After understanding this, it’s not difficult to come back and look at the two figures at hand.
Jobs believed that public benefit does not lie in the low-cost subsidy of weakness, but in enhancing the design of market trading systems. The iPhone and iPad value chain was built for profit; its biggest contribution lies in its destruction of the logic that things should be free. In Apple’s system, all software, all knowledge creation are to be charged for. In other words, they have a price.
Inspiring others
Is this really hurtful to the low-income customers? On the contrary, Apple’s system supports a large number of small software companies. Each company can upload their products to Apple. It’s said that the amount of fees that Apple has paid to the third-party developers has reached tens of billions of dollars. Many are inspired to start their own businesses, and others are supported by Apple in other ways along the value chain. The more small firms are created the more growth is generated, and this enables more companies to cater to the mass market which is in the real interest of those with lower incomes.

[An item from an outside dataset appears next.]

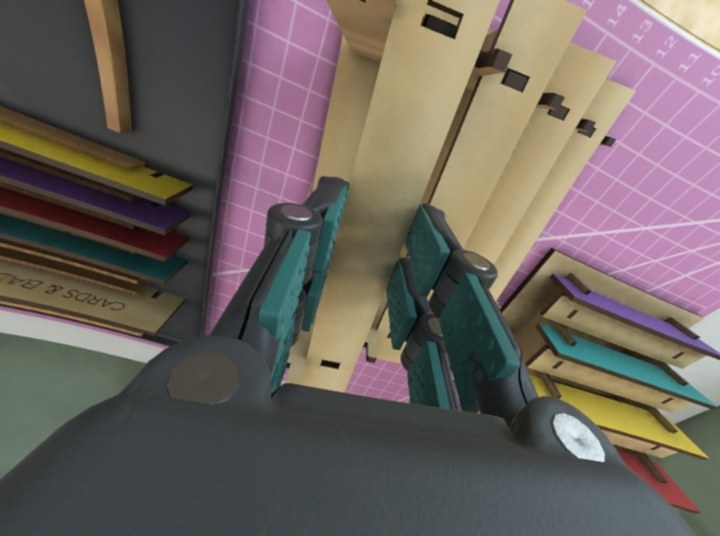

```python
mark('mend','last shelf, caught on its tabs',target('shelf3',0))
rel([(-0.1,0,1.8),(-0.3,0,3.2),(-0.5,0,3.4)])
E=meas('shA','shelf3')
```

Imagining if Shi had owned Apple, he would have forced the telecommunications firm China Unicom to reduce its service price, or even make it free, so as to drive its competitor China Mobile out of business to obtain a monopoly. After that, he could hit the jackpot by launching premium services - “Director’s mobile,” “the Gold Partner’s mobile” and so on.
From the consumer’s perspective, they would first enjoy free Apple, feeling like the master via the Shi-style sales tactic (which in fact comes from Mao's philosophy), and then fighting among themselves to finally discover that they are but the tools of the real master. Such a farce has been repeated over and over in China’s history.
Sidney Hook, the American philosopher, pointed out in his book “The Hero in History” that the greatest contribution of a hero is that they save us from numerous difficulties in critical moments, therefore we entrust our choice of the future to them. When one day, the hero becomes malicious, we still believe that he is saving us.
Jobs’ death is regrettable on a personal level. Yet from the perspective of heroes and history, he has departed at an auspicious moment, leaving us with the still open task of interpreting what is greatness in entrepreneurial innovation.